Ideally, we need systems that are easy to apply and to rapidly obtain quality EEG signals (even in the centers in this study there were several babies not included because EEG quality was inadequate). We need easily applied universal standards for interpreting EEGs, with real-time automated seizure detection systems that have very high sensitivity, and high specificity. Preferably such systems should need a minimum of expert confirmation of seizures. Recent advances in this field have been published, again from the Cork group in collaboration with UCH London (Mathieson S, et al In-depth performance analysis of an EEG based neonatal seizure detection algorithm. Clin Neurophysiol. 2016;127(5):2246-56) which are showing great promise and are currently tested in a prospective trial (which I think is finished, but not yet published). That publication shows why it is often difficult to detect seizures,
Typical detected/non-detected seizures. (A) Detected seizure- high amplitude, generalised, evolves from rhythmic delta discharges to sharp and slow wave complexes. (B) Non-detected seizure- low amplitude, no change in morphology or frequency, some dysrhythmia, single EEG channel
And some of the artefacts that can look like seizures.

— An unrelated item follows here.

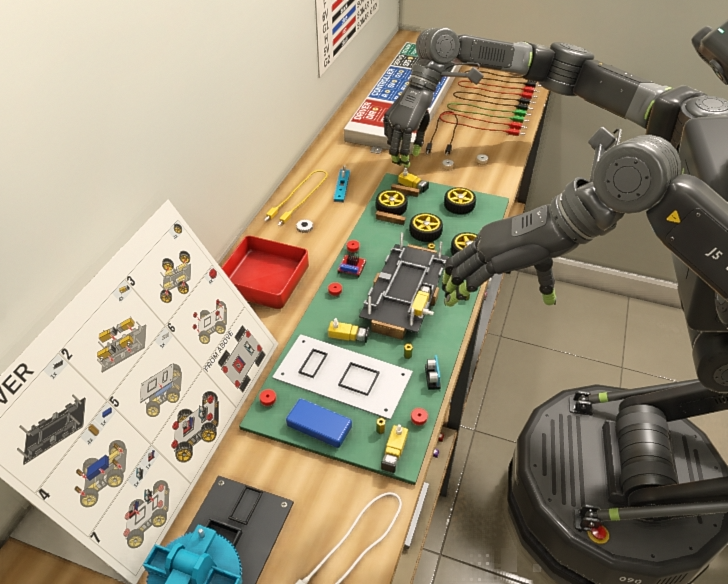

When we have a system that works well, we can maybe figure out which anticonvulsants actually work, and which work the best.The data from these recent studies show that phenobarbital is not very effective, about 95% of the babies get phenobarb as the first line therapy, but then 2/3 go on to receive a second treatment. That is consistent with the study from Bob Hall of the use of prophylactic phenobarb in asphyxiated babies, a dose of 40 mg/kg of phenobarb compared to placebo led to only a small decrease in the proportion of babies who went on to have clinically diagnosed seizures: 9/15 treated compared to 14/16 controls. (Hall RT et al. High-dose phenobarbital therapy in term newborn infants with severe perinatal asphyxia: a randomized, prospective study with three-year follow-up. J Pediatr. 1998;132(2):345-8) Remember, however, that their long term outcome was improved with phenobarbital, despite modest anti-seizure effect.
There is currently little hard proof that seizures in the neonatal period lead to worse outcomes, all other things taken into account. I am, however, fairly convinced that it is indeed true that they do, based on animal data and observational studies, and am happy to treat a baby with known seizures. I would love to be able to treat a baby with an effective medication when they have seizures, and not to treat those that don’t.
These new data confirm that I sometimes probably treat babies without seizures, and, on the other hand, don’t intervene when I should, and certainly not as quickly as I should.